El mayordomo Niccolo dirigió una mirada al criado encargado de las tareas, retrocedió fuera de la habitación y cerró la puerta en silencio. El Cardenal lloraba desconsoladamente una y otra vez solo en la cama.

* * *

El funeral de Lucrecia fue discreto y sencillo. Anunciaron oficialmente que había muerto de enfermedad. Y rechazaron las llamadas de condolencia con el pretexto de que Lucrecia tenía una enfermedad contagiosa.

Sancha maldijo el cambio de opinión del Cardenal y le dio a su señora la costosa galleta recubierta de azúcar.

Y Ariadne se negó a entregar la voluntad de Lucrecia a su hijo: que Ippólito llevara a su tumba las flores favoritas de su madre, que simbolizaban su origen de nacimiento. Ariadne estaba enfadada con Ippólito y quería mantenerlo a raya.

Sabía que el testamento de Lucrecia era una pista sobre quién era el padre de Ippólito. Y Ariadne no tenía intención de darle esa pista a Ippólito. Se tomaría su tiempo y lo encontraría ella misma. Y un desagradecido como Ippólito no tenía derecho a saber nada del testamento de su madre.

Ariadne pensó un rato si decirle a Ippólito que su madre había admitido que tenía otro padre antes de morir. Pero decidió dejarlo pasar porque no estaba segura de cómo reaccionaría Ippólito.

Si Ippólito oía a Ariadne decir esas palabras, con suerte, podría desanimarse y distraerse, y cometer un montón de errores.
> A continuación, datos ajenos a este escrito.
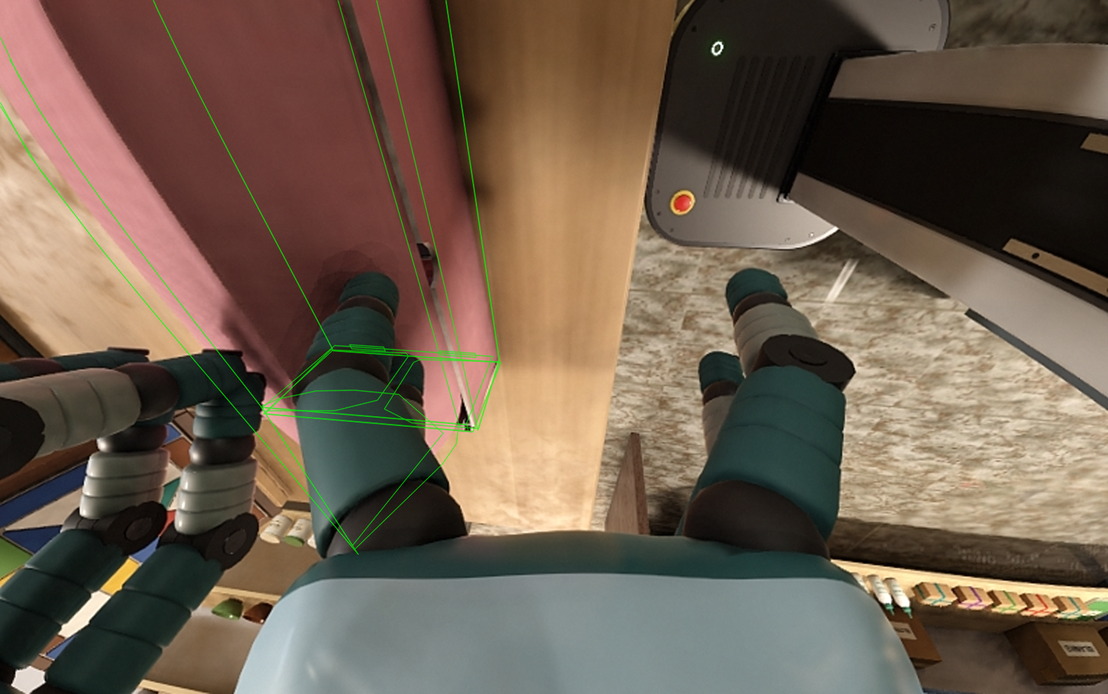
Por otro lado, podría prepararse para contraatacar inesperadamente.

Aunque Ariadne no tenía una buena opinión de él, era una persona muy meticulosa por naturaleza. En lugar de arriesgarse y ser aventurera, le gustaba deshacerse de sus enemigos de una vez por todas, aunque le llevara tiempo. Ippólito sabría que el secreto de su nacimiento se desveló más tarde, cuando ya era demasiado tarde, y de una forma que haría más daño.

—¡Oh, Madre!

En la primera fila estaba sentado Ippólito, llorando con una voz que sobrecogía a los demás en la misa conmemorativa. Sus lágrimas no eran totalmente fingidas, algunas eran auténticas. Sin embargo, nadie de la familia sintió pena por él.

El Sr. Stampa y los representantes de la Cooperativa de Residentes anunciaron oficialmente que la muerte de Paolla Stampa no tenía ninguna relación con Lucrecia De Rossi, y que todo había sido un malentendido. A cambio, recibieron una generosa cantidad de dinero en concepto de condolencias para la afligida familia y el fondo de desarrollo regional.
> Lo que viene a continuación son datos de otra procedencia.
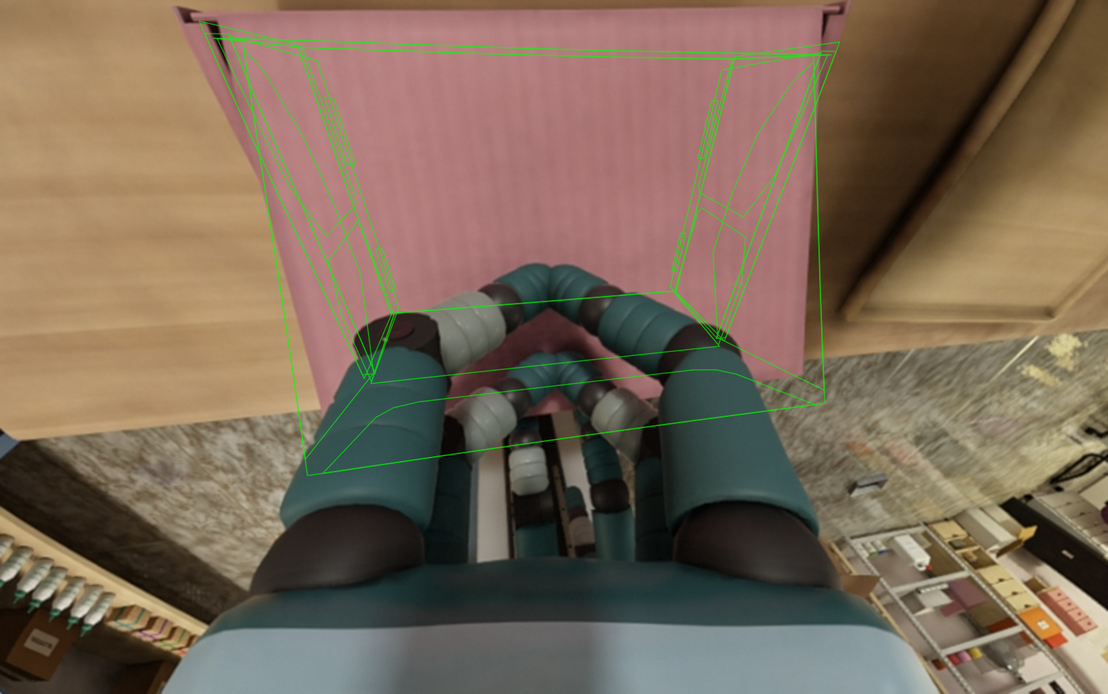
El Sr. Stampa sonrió amargamente ante los altos montones de monedas de ducado dorado que había sobre la mesa del pulcro pero frugal salón. Probablemente nunca volvería a recibir una cantidad tan grande de dinero. Pero por mucho dinero que tuviera, su hija nunca volvería.
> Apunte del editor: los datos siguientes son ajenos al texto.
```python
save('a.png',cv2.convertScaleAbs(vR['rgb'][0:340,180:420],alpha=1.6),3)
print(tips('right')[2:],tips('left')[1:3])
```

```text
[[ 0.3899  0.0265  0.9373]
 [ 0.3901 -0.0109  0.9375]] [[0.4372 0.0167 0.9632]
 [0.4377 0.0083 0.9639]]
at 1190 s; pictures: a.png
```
Se deshizo de todos sus bienes e hizo las maletas para marcharse lejos, muy lejos. Dejó suficiente dinero para los ahorros de los años dorados de su anciana madre. Nunca más volvería a San Carlo.

Dos funerales habían tenido lugar en la mansión De Mare en la corta temporada invernal. Y finalmente, la primavera estaba en el aire.

La corte de San Carlo regresaría de Harenae.